I went on the first Harinam in Hawaii. The devotees picked me up in an old red truck with Prabhupada seated in the front, and I jumped in the back. I tried talking to the different devotees that were there, but they were all men, and no one would talk to me in my mini-dress. [laughs] When we got to where we were going, I wanted to walk with Prabhupada because he was so kind and I really liked him. Prabhupada had his umbrella and he took a few steps when he stopped, put the umbrella in the ground, looked at me and said, “Do you not know you are woman?” I immediately became embarrassed by my mini-dress, but actually I wasn’t offended at all. He was so wonderful because I was learning everything from him. Everything he said to me had so much knowledge, and that is what I was looking for. He was able to correct my vision of life and I was very happy for that. He was also like the best friend that you had been looking for, but you could also tell, even on the first day I met him, that he was a representative of God. It was just very apparent who he was.
This story is about how Srila Prabhupada’s coat came to be. Govinda dasi said that Prabhupada shouldn’t wear black, neither should he have buttons, so she asked me if I could make a coat for him. I thought she wanted wool and here we were in Hawaii, and what are the chances of finding saffron wool? I went to Sears at Ala Moana Center, and as soon as I walked into the fabric department, there on a table was a bolt of saffron wool, and it was the perfect color. Govinda dasi had Prabhupada’s coat from his business, so I would try Prabhupada’s coat on to measure the coat I was making. My realization was that Krishna was taking such nice care of Srila Prabhupada who wanted to serve Him, and for appearances it was better for him to have a saffron coat because of who he was and his position as a sannyasi. In other words, everything just came together. I couldn’t find anything for the hood, and so I wandered around the store, and there was a toilet bowl cover that was the mustard-colored fleece that I used for the hood. [laughs] Actually, Prabhupada wrote me a letter because I told him that I would want something and then all of a sudden it would appear. Prabhupada wrote to me and he said, “Yes. Krishna takes care of all living entities, but for his devotees He takes specific care. So, don’t be surprised that Krishna is providing for you specifically.”

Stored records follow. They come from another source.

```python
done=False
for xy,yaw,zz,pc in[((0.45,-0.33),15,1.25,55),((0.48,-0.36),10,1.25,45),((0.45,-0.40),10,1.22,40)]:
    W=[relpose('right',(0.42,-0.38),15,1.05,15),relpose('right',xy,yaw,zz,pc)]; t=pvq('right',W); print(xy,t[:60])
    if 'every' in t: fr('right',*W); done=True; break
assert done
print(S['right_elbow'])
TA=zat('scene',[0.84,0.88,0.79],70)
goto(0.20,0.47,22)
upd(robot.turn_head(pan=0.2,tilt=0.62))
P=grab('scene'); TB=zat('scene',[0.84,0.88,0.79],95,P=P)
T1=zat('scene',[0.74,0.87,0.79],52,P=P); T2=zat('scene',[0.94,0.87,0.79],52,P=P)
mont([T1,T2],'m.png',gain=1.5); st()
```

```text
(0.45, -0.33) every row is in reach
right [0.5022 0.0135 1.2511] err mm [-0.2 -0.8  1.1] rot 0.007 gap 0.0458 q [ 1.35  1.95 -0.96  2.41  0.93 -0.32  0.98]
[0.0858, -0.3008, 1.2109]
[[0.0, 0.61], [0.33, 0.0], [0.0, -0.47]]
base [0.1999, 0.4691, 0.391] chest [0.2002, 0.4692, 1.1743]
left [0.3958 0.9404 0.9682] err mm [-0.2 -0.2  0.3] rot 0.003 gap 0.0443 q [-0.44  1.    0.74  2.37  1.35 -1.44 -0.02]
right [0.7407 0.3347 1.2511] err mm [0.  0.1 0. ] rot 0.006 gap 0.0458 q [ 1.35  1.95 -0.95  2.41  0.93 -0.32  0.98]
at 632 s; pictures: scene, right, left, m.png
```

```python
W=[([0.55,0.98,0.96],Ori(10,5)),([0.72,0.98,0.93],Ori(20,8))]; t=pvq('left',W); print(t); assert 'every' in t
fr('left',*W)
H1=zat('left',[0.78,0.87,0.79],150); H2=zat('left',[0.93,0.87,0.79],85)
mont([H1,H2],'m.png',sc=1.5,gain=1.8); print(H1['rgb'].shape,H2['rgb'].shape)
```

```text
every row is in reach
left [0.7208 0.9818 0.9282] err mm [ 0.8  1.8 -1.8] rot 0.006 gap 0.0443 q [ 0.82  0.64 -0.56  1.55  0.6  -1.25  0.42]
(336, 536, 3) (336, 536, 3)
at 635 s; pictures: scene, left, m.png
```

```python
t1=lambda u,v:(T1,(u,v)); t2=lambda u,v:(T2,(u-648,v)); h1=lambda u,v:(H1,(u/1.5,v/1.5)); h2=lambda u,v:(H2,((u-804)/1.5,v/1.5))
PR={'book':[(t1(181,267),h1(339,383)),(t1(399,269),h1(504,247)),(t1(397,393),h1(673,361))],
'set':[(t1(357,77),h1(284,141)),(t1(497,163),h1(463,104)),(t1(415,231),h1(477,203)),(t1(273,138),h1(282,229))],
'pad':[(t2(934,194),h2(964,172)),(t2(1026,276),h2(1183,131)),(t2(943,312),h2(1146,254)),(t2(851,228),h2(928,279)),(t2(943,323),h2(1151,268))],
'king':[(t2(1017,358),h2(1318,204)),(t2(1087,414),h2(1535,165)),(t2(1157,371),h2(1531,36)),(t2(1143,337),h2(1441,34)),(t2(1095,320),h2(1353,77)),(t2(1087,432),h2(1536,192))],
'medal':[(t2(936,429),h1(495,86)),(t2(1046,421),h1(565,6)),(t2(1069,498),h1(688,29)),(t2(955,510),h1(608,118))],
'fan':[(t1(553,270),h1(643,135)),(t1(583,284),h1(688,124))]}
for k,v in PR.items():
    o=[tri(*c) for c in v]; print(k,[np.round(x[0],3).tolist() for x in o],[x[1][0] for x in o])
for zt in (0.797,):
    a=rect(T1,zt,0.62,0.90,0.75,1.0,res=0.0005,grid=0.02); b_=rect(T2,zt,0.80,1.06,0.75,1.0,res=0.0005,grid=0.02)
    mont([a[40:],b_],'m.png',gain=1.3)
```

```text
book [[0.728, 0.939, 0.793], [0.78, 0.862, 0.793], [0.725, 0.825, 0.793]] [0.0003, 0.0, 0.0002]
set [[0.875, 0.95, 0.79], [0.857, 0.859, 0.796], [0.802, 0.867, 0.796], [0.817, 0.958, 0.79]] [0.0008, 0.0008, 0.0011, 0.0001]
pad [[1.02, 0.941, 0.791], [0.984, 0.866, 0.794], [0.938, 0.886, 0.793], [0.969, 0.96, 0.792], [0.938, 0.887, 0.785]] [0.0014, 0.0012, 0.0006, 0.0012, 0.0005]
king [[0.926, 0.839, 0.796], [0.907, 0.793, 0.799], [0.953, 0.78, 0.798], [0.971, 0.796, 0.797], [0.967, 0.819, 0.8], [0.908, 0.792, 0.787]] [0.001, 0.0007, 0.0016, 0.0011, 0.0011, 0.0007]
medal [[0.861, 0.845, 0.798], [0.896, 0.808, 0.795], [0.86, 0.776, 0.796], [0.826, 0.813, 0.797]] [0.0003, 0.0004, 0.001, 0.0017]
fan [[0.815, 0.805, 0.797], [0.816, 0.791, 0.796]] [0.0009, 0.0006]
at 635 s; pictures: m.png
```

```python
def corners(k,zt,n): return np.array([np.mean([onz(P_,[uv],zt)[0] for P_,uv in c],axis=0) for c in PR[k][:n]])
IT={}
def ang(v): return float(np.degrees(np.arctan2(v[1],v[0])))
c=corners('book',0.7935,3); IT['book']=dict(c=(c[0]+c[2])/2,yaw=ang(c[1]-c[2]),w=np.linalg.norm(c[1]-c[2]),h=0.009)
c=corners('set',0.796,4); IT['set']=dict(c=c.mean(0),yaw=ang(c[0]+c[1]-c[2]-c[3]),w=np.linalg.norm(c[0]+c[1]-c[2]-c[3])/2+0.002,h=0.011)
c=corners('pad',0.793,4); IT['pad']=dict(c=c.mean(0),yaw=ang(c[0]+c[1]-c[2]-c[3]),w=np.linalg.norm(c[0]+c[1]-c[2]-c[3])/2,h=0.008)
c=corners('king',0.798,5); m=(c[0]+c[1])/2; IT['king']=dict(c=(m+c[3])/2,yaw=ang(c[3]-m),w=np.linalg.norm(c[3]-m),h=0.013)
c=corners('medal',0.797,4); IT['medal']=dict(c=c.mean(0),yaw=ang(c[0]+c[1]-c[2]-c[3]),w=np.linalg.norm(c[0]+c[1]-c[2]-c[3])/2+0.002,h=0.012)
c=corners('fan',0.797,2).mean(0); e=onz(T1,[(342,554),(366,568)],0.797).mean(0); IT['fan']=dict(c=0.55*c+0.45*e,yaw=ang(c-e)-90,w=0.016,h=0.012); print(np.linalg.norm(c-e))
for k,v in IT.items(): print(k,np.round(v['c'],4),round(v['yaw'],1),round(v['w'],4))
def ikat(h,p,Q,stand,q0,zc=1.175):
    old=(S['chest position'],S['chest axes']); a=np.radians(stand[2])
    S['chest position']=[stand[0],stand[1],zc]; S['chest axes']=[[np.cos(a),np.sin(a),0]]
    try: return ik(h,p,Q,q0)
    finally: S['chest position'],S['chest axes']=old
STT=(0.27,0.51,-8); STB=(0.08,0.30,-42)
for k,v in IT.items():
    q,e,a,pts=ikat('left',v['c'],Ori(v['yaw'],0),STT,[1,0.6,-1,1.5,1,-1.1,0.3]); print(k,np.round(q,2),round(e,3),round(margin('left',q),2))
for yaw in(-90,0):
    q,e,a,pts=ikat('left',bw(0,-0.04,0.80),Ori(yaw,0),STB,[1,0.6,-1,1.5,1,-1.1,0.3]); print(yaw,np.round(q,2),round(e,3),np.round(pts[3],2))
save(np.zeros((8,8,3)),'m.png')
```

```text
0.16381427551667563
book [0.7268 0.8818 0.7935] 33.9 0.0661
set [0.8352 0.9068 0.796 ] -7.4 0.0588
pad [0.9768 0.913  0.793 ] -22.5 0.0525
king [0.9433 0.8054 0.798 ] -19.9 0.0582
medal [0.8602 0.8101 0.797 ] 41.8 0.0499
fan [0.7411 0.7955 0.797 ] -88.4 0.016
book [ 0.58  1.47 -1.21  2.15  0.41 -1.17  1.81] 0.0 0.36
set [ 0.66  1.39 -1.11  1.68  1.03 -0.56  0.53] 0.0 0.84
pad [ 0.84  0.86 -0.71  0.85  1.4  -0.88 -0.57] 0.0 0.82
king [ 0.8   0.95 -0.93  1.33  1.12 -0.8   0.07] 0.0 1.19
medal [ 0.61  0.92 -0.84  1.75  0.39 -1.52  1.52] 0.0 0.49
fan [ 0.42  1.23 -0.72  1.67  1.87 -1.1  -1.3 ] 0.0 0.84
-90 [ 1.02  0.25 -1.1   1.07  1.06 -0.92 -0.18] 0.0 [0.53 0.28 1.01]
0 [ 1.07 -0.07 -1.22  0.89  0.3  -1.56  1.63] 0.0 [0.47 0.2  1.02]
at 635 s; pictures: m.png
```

One of the qualities of a devotee is cleanliness and Prabhupada was a super clean person. When he came to Hawaii, after we moved to the new temple on Coehlo Way, we set up a beautiful room for Srila Prabhupada that’s still there. I was asked to make cushions for his room from a very dark blue fabric the devotees gave me. I stayed up all night making the cushions and bolsters for the side, and the next day Prabhupada sent them back to me. He wanted white fabric. He said, “If it is dark you can’t see that it is dirty,” because he wanted to be able to wash them when they got the least bit dirty. Similarly, when we moved into the Fisher Mansion in Detroit, there were beautiful carpets and Prabhupada wanted white sheets to be put over the carpets. That way we could see the dirt, wash the sheets, and then put them back down over the carpets. He was not fanatical but just extremely clean. Prabhupada always set such a good example for us.
If I had to pick one of the twenty-six qualities of a devotee, I would pick “mercy” as the one that stands out in my mind when defining Prabhupada. Prabhupada was so merciful that he came at an advanced age. I’m almost seventy now and Prabhupada started his westward journey at that age, so it’s hard to imagine how he came to New York City with no money as an elderly gentleman. What compassion, and what mercy and what kindness he had to have. A pure devotee’s mercy is just so deep and Prabhupada showed that in everything he did. His desire for building temples, his desire for distributing books was so far from selfishness. He was so selfless in everything he did because it was for Krishna’s pleasure. Prabhupada’s compassion for the suffering of all living entities had a great impact on the world. We are so fortunate to become the servant of the servant. That means Krishna must be the most merciful because Prabhupada is a beautiful reflection of Krishna.